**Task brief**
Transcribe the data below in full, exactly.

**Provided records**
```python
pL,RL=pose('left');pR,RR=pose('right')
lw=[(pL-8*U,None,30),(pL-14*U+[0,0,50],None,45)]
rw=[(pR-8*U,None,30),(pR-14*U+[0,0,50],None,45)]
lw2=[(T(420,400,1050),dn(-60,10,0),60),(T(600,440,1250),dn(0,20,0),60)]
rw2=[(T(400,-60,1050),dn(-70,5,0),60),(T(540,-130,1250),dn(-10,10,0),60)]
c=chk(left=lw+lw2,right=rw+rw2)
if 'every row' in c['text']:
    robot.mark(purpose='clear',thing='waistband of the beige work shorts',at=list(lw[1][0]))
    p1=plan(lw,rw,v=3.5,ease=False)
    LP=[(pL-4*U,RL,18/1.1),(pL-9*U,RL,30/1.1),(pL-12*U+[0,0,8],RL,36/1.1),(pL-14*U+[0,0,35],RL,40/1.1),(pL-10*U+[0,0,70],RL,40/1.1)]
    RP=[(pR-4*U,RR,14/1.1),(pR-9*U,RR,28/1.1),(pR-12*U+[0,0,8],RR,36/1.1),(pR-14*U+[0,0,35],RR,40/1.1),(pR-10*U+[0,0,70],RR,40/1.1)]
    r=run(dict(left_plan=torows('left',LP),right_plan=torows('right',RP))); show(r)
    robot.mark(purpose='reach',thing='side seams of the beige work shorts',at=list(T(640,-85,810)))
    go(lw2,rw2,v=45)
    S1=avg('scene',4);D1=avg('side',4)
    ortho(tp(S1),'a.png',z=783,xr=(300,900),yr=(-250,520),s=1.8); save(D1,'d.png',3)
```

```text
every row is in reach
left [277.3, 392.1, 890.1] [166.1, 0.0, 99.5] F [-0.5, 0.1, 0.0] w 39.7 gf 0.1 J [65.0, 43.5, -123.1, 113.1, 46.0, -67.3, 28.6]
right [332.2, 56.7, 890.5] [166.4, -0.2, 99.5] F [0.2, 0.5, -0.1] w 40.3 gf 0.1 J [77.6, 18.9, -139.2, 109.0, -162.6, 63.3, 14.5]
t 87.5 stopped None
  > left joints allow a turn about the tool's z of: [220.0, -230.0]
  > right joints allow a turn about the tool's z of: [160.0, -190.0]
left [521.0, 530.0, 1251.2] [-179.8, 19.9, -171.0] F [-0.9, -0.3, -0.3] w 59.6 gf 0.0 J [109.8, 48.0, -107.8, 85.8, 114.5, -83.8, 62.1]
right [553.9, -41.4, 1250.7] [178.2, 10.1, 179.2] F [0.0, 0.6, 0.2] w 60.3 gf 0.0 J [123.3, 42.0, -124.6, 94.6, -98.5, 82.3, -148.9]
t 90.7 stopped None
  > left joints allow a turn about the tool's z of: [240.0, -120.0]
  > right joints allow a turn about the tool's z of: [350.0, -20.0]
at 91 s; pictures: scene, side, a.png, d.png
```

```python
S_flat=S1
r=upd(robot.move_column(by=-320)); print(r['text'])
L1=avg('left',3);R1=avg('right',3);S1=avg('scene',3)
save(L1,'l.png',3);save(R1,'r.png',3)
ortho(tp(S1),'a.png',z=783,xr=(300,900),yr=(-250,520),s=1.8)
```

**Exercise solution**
```python
pL,RL=pose('left');pR,RR=pose('right')
lw=[(pL-8*U,None,30),(pL-14*U+[0,0,50],None,45)]
rw=[(pR-8*U,None,30),(pR-14*U+[0,0,50],None,45)]
lw2=[(T(420,400,1050),dn(-60,10,0),60),(T(600,440,1250),dn(0,20,0),60)]
rw2=[(T(400,-60,1050),dn(-70,5,0),60),(T(540,-130,1250),dn(-10,10,0),60)]
c=chk(left=lw+lw2,right=rw+rw2)
if 'every row' in c['text']:
    robot.mark(purpose='clear',thing='waistband of the beige work shorts',at=list(lw[1][0]))
    p1=plan(lw,rw,v=3.5,ease=False)
    LP=[(pL-4*U,RL,18/1.1),(pL-9*U,RL,30/1.1),(pL-12*U+[0,0,8],RL,36/1.1),(pL-14*U+[0,0,35],RL,40/1.1),(pL-10*U+[0,0,70],RL,40/1.1)]
    RP=[(pR-4*U,RR,14/1.1),(pR-9*U,RR,28/1.1),(pR-12*U+[0,0,8],RR,36/1.1),(pR-14*U+[0,0,35],RR,40/1.1),(pR-10*U+[0,0,70],RR,40/1.1)]
    r=run(dict(left_plan=torows('left',LP),right_plan=torows('right',RP))); show(r)
    robot.mark(purpose='reach',thing='side seams of the beige work shorts',at=list(T(640,-85,810)))
    go(lw2,rw2,v=45)
    S1=avg('scene',4);D1=avg('side',4)
    ortho(tp(S1),'a.png',z=783,xr=(300,900),yr=(-250,520),s=1.8); save(D1,'d.png',3)
```

```text
every row is in reach
left [277.3, 392.1, 890.1] [166.1, 0.0, 99.5] F [-0.5, 0.1, 0.0] w 39.7 gf 0.1 J [65.0, 43.5, -123.1, 113.1, 46.0, -67.3, 28.6]
right [332.2, 56.7, 890.5] [166.4, -0.2, 99.5] F [0.2, 0.5, -0.1] w 40.3 gf 0.1 J [77.6, 18.9, -139.2, 109.0, -162.6, 63.3, 14.5]
t 87.5 stopped None
  > left joints allow a turn about the tool's z of: [220.0, -230.0]
  > right joints allow a turn about the tool's z of: [160.0, -190.0]
left [521.0, 530.0, 1251.2] [-179.8, 19.9, -171.0] F [-0.9, -0.3, -0.3] w 59.6 gf 0.0 J [109.8, 48.0, -107.8, 85.8, 114.5, -83.8, 62.1]
right [553.9, -41.4, 1250.7] [178.2, 10.1, 179.2] F [0.0, 0.6, 0.2] w 60.3 gf 0.0 J [123.3, 42.0, -124.6, 94.6, -98.5, 82.3, -148.9]
t 90.7 stopped None
  > left joints allow a turn about the tool's z of: [240.0, -120.0]
  > right joints allow a turn about the tool's z of: [350.0, -20.0]
at 91 s; pictures: scene, side, a.png, d.png
```

```python
S_flat=S1
r=upd(robot.move_column(by=-320)); print(r['text'])
L1=avg('left',3);R1=avg('right',3);S1=avg('scene',3)
save(L1,'l.png',3);save(R1,'r.png',3)
ortho(tp(S1),'a.png',z=783,xr=(300,900),yr=(-250,520),s=1.8)
```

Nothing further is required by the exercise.